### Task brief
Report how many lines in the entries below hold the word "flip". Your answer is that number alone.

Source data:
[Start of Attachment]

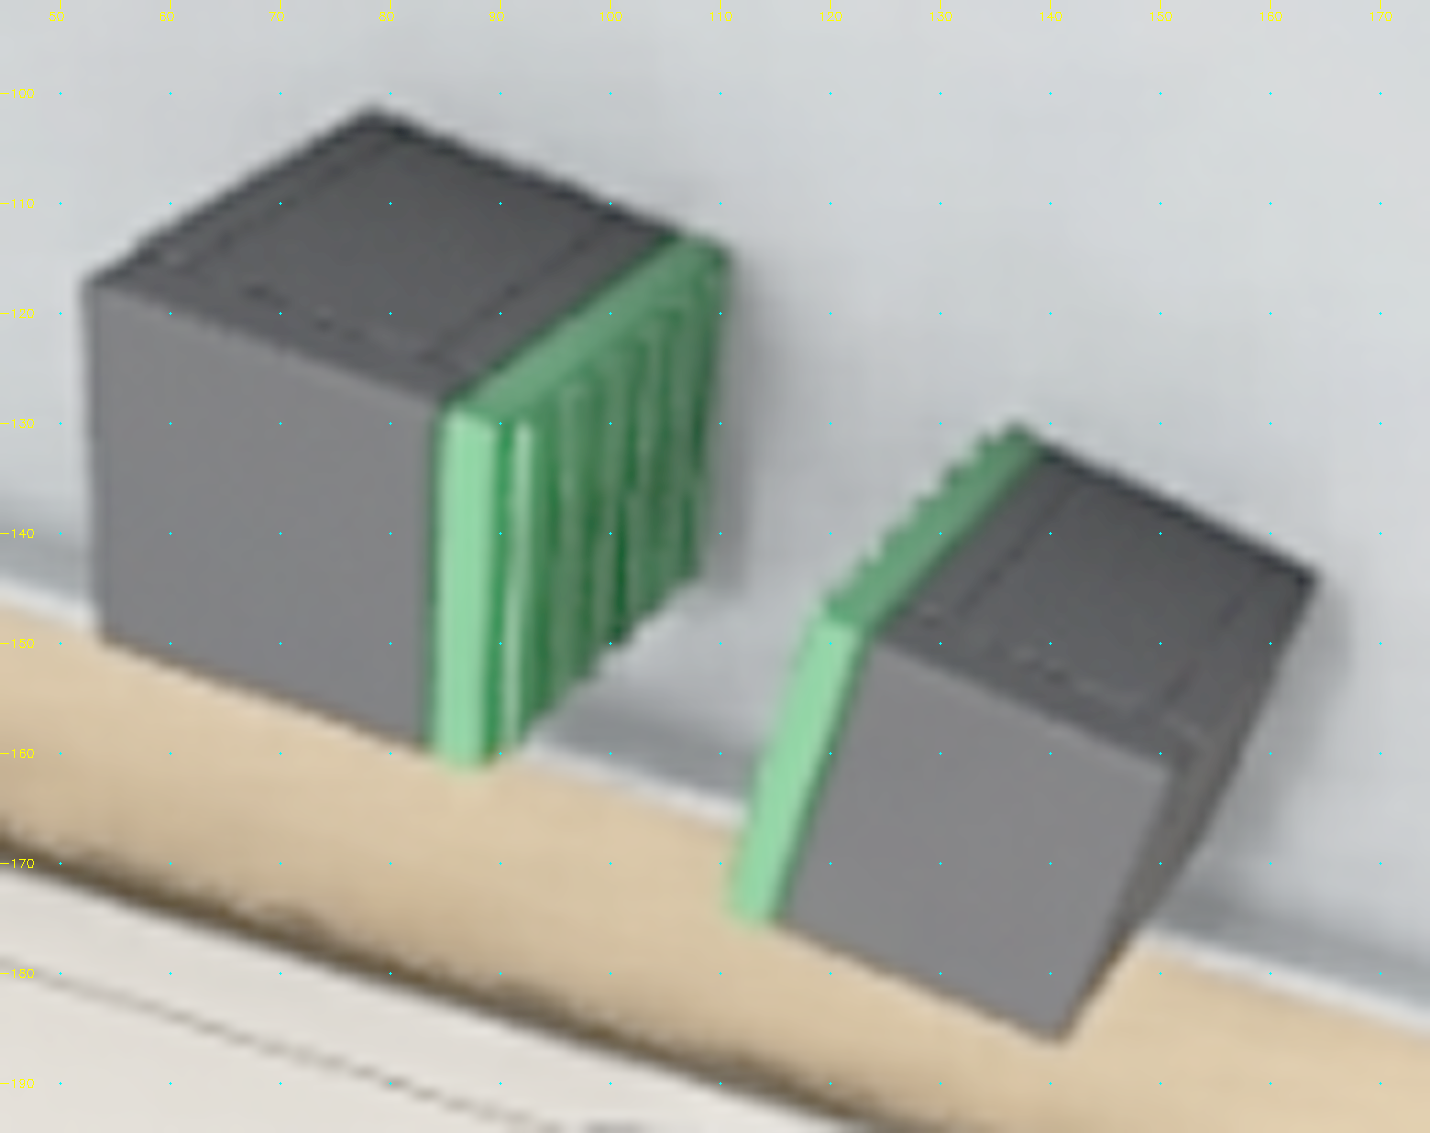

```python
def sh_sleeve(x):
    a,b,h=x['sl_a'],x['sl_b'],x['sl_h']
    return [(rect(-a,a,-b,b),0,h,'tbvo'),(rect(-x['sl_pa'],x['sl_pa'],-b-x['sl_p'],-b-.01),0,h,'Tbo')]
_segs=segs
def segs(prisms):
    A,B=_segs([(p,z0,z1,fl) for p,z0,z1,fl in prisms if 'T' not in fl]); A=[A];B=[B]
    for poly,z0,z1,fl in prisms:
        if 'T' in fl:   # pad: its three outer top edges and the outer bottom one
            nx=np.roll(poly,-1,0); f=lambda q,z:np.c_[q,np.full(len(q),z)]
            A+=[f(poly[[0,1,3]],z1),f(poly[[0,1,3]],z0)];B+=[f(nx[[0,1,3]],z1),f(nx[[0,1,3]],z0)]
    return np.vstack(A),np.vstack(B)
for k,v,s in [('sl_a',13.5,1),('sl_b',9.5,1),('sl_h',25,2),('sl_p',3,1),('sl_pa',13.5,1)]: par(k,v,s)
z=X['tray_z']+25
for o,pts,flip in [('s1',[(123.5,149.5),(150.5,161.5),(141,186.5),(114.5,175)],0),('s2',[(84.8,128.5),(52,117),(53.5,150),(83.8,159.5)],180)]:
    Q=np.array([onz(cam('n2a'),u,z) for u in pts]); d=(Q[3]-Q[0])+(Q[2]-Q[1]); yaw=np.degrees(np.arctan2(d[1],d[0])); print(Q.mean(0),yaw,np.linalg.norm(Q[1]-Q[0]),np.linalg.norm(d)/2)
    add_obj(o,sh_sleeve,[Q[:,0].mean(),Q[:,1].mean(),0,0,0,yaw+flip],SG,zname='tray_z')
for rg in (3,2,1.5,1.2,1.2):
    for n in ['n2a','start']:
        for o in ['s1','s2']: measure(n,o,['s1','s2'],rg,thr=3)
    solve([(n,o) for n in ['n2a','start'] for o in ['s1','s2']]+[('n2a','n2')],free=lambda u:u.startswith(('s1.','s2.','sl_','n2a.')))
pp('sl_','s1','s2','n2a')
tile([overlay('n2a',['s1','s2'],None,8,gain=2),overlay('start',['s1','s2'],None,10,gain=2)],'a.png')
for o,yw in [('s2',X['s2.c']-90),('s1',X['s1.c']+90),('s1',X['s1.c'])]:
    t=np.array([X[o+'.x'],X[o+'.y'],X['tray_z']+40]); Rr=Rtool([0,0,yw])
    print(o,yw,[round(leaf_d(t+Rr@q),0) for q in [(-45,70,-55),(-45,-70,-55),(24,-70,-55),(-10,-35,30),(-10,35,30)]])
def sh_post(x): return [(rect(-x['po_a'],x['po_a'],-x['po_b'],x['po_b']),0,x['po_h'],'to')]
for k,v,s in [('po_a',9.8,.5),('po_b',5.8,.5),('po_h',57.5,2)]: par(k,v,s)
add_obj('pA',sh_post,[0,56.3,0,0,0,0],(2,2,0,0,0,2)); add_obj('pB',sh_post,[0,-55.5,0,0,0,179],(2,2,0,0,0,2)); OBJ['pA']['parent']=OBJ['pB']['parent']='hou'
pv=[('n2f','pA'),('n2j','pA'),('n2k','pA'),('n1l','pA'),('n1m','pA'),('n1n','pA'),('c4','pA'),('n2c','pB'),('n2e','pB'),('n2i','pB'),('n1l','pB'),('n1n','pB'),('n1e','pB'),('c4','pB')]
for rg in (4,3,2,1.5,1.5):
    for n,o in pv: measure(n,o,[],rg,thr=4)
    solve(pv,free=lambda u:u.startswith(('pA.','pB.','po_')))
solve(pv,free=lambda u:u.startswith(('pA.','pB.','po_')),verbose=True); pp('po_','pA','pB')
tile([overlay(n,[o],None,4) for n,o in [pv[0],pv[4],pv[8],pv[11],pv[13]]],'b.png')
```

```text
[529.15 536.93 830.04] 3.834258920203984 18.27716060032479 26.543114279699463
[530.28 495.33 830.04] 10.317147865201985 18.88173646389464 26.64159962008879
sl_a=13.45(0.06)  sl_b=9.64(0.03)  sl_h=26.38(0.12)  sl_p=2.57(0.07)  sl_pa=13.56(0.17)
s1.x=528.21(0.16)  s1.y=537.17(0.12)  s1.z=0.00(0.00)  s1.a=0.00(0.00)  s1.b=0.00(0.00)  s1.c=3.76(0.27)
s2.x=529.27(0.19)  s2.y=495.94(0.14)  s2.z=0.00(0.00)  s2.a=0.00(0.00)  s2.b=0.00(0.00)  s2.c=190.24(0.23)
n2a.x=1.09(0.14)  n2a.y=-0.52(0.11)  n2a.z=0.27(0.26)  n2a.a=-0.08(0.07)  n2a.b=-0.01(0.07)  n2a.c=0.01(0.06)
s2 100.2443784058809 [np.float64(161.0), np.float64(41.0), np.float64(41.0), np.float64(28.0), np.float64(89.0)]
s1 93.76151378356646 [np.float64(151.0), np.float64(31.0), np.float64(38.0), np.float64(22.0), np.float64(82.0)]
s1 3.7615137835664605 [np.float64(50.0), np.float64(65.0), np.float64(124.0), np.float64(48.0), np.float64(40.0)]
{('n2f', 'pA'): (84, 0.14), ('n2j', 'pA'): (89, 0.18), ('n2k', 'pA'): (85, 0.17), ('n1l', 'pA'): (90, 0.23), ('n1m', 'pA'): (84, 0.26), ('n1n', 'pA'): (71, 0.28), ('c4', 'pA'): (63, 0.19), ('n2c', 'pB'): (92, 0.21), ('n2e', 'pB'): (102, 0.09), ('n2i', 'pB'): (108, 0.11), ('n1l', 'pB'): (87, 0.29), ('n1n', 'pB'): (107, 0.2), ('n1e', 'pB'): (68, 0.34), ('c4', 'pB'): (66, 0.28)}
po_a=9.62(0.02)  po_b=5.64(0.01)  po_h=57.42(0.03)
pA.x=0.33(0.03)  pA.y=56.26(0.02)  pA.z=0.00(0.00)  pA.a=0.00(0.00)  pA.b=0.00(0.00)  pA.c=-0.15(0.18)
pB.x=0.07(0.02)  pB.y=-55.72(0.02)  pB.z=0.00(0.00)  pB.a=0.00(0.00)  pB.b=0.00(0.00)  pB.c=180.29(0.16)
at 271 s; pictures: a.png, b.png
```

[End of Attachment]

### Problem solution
2